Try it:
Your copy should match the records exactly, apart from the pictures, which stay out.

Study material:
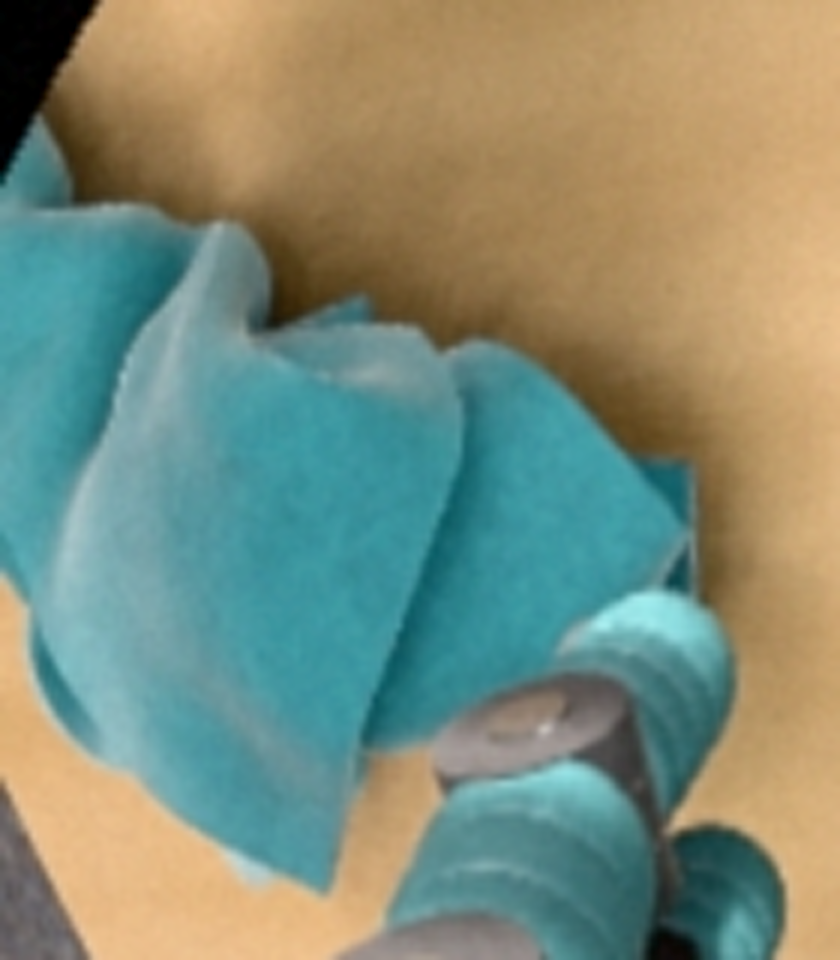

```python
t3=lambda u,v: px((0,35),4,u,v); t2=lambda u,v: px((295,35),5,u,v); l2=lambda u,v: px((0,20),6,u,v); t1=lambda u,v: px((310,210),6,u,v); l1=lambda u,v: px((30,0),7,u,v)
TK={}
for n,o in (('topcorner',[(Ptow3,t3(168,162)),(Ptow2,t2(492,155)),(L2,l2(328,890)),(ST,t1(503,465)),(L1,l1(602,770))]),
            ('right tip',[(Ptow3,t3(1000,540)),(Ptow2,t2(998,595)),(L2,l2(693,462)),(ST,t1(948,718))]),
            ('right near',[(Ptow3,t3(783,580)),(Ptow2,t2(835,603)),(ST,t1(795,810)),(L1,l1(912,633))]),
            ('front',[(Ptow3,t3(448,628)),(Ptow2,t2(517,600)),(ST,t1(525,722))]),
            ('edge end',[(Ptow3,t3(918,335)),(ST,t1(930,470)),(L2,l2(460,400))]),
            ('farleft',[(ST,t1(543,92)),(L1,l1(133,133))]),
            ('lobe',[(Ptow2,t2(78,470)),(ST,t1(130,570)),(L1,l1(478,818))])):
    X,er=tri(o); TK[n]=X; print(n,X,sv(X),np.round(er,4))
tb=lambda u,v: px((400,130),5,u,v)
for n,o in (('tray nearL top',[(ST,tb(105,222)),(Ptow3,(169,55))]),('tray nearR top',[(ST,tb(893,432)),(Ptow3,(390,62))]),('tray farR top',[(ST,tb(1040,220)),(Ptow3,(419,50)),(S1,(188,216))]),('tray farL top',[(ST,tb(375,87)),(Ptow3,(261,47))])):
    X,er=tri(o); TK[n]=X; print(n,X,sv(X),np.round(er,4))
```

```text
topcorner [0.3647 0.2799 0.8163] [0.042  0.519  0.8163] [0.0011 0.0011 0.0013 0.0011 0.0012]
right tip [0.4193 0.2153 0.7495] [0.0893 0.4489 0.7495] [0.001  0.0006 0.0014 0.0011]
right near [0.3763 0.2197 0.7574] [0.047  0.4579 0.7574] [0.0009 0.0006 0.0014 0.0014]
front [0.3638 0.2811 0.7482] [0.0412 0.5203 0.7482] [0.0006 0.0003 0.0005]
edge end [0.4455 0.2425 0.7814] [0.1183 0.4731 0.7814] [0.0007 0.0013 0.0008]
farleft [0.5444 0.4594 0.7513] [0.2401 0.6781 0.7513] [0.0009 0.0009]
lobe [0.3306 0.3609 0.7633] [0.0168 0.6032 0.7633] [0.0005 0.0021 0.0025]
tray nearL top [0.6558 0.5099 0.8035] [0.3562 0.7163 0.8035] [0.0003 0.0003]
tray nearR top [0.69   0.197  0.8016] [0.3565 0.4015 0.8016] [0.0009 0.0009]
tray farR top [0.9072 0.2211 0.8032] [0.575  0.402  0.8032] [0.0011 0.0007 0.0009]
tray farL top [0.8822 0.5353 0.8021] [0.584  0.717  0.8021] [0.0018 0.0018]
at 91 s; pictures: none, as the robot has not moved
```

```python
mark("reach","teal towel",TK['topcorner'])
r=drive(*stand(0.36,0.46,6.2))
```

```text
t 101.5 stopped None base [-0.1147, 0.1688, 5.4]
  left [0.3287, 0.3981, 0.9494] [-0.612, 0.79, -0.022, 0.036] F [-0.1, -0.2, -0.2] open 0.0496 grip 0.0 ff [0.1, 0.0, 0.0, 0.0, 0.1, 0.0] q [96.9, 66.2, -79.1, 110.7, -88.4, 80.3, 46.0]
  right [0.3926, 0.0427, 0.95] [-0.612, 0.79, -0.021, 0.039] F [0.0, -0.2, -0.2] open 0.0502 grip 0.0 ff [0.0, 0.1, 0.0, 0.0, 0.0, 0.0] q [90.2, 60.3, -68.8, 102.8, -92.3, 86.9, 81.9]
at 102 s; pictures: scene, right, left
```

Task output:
```python
t3=lambda u,v: px((0,35),4,u,v); t2=lambda u,v: px((295,35),5,u,v); l2=lambda u,v: px((0,20),6,u,v); t1=lambda u,v: px((310,210),6,u,v); l1=lambda u,v: px((30,0),7,u,v)
TK={}
for n,o in (('topcorner',[(Ptow3,t3(168,162)),(Ptow2,t2(492,155)),(L2,l2(328,890)),(ST,t1(503,465)),(L1,l1(602,770))]),
            ('right tip',[(Ptow3,t3(1000,540)),(Ptow2,t2(998,595)),(L2,l2(693,462)),(ST,t1(948,718))]),
            ('right near',[(Ptow3,t3(783,580)),(Ptow2,t2(835,603)),(ST,t1(795,810)),(L1,l1(912,633))]),
            ('front',[(Ptow3,t3(448,628)),(Ptow2,t2(517,600)),(ST,t1(525,722))]),
            ('edge end',[(Ptow3,t3(918,335)),(ST,t1(930,470)),(L2,l2(460,400))]),
            ('farleft',[(ST,t1(543,92)),(L1,l1(133,133))]),
            ('lobe',[(Ptow2,t2(78,470)),(ST,t1(130,570)),(L1,l1(478,818))])):
    X,er=tri(o); TK[n]=X; print(n,X,sv(X),np.round(er,4))
tb=lambda u,v: px((400,130),5,u,v)
for n,o in (('tray nearL top',[(ST,tb(105,222)),(Ptow3,(169,55))]),('tray nearR top',[(ST,tb(893,432)),(Ptow3,(390,62))]),('tray farR top',[(ST,tb(1040,220)),(Ptow3,(419,50)),(S1,(188,216))]),('tray farL top',[(ST,tb(375,87)),(Ptow3,(261,47))])):
    X,er=tri(o); TK[n]=X; print(n,X,sv(X),np.round(er,4))
```

```text
topcorner [0.3647 0.2799 0.8163] [0.042  0.519  0.8163] [0.0011 0.0011 0.0013 0.0011 0.0012]
right tip [0.4193 0.2153 0.7495] [0.0893 0.4489 0.7495] [0.001  0.0006 0.0014 0.0011]
right near [0.3763 0.2197 0.7574] [0.047  0.4579 0.7574] [0.0009 0.0006 0.0014 0.0014]
front [0.3638 0.2811 0.7482] [0.0412 0.5203 0.7482] [0.0006 0.0003 0.0005]
edge end [0.4455 0.2425 0.7814] [0.1183 0.4731 0.7814] [0.0007 0.0013 0.0008]
farleft [0.5444 0.4594 0.7513] [0.2401 0.6781 0.7513] [0.0009 0.0009]
lobe [0.3306 0.3609 0.7633] [0.0168 0.6032 0.7633] [0.0005 0.0021 0.0025]
tray nearL top [0.6558 0.5099 0.8035] [0.3562 0.7163 0.8035] [0.0003 0.0003]
tray nearR top [0.69   0.197  0.8016] [0.3565 0.4015 0.8016] [0.0009 0.0009]
tray farR top [0.9072 0.2211 0.8032] [0.575  0.402  0.8032] [0.0011 0.0007 0.0009]
tray farL top [0.8822 0.5353 0.8021] [0.584  0.717  0.8021] [0.0018 0.0018]
at 91 s; pictures: none, as the robot has not moved
```

```python
mark("reach","teal towel",TK['topcorner'])
r=drive(*stand(0.36,0.46,6.2))
```

```text
t 101.5 stopped None base [-0.1147, 0.1688, 5.4]
  left [0.3287, 0.3981, 0.9494] [-0.612, 0.79, -0.022, 0.036] F [-0.1, -0.2, -0.2] open 0.0496 grip 0.0 ff [0.1, 0.0, 0.0, 0.0, 0.1, 0.0] q [96.9, 66.2, -79.1, 110.7, -88.4, 80.3, 46.0]
  right [0.3926, 0.0427, 0.95] [-0.612, 0.79, -0.021, 0.039] F [0.0, -0.2, -0.2] open 0.0502 grip 0.0 ff [0.0, 0.1, 0.0, 0.0, 0.0, 0.0] q [90.2, 60.3, -68.8, 102.8, -92.3, 86.9, 81.9]
at 102 s; pictures: scene, right, left
```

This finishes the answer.